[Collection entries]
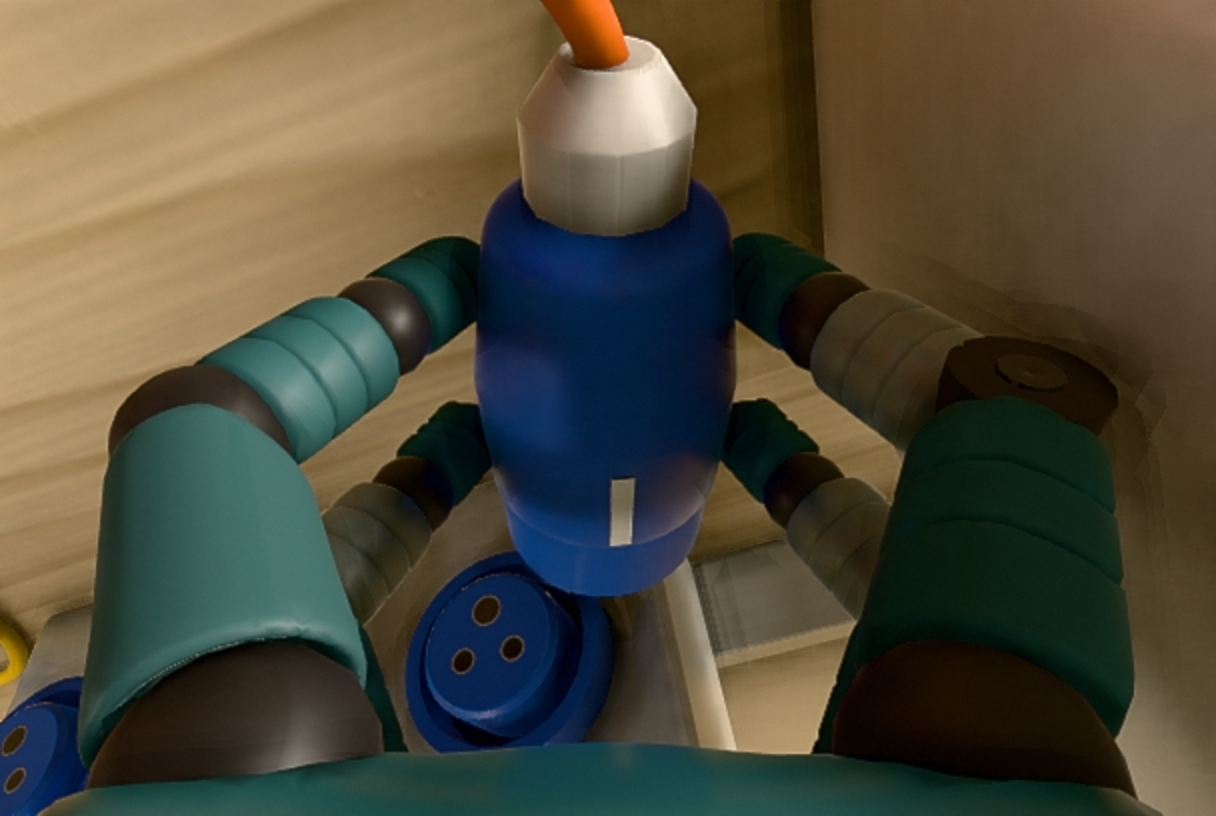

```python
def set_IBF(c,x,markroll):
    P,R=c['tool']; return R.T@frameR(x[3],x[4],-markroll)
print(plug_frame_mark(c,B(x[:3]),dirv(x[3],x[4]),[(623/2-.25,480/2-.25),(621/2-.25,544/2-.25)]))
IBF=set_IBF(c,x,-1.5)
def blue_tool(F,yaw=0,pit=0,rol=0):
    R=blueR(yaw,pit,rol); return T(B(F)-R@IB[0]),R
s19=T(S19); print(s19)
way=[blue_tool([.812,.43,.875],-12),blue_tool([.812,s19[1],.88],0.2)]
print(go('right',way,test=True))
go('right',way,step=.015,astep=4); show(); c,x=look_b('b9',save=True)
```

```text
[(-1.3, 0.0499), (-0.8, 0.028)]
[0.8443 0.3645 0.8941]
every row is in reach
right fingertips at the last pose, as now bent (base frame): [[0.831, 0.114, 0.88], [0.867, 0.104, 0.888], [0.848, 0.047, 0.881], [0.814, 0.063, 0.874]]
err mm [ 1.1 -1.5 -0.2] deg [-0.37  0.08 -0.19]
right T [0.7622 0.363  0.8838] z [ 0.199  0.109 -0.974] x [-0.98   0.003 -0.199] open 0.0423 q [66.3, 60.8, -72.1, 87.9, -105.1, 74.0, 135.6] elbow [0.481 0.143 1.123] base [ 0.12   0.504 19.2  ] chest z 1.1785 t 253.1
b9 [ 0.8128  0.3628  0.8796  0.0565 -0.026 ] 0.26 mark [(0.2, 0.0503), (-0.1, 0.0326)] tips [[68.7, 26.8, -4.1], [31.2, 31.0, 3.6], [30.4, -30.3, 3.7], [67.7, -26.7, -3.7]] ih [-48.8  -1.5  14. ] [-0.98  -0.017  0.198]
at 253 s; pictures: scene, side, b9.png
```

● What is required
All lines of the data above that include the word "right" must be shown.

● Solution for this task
print(go('right',way,test=True))
go('right',way,step=.015,astep=4); show(); c,x=look_b('b9',save=True)
right fingertips at the last pose, as now bent (base frame): [[0.831, 0.114, 0.88], [0.867, 0.104, 0.888], [0.848, 0.047, 0.881], [0.814, 0.063, 0.874]]
right T [0.7622 0.363  0.8838] z [ 0.199  0.109 -0.974] x [-0.98   0.003 -0.199] open 0.0423 q [66.3, 60.8, -72.1, 87.9, -105.1, 74.0, 135.6] elbow [0.481 0.143 1.123] base [ 0.12   0.504 19.2  ] chest z 1.1785 t 253.1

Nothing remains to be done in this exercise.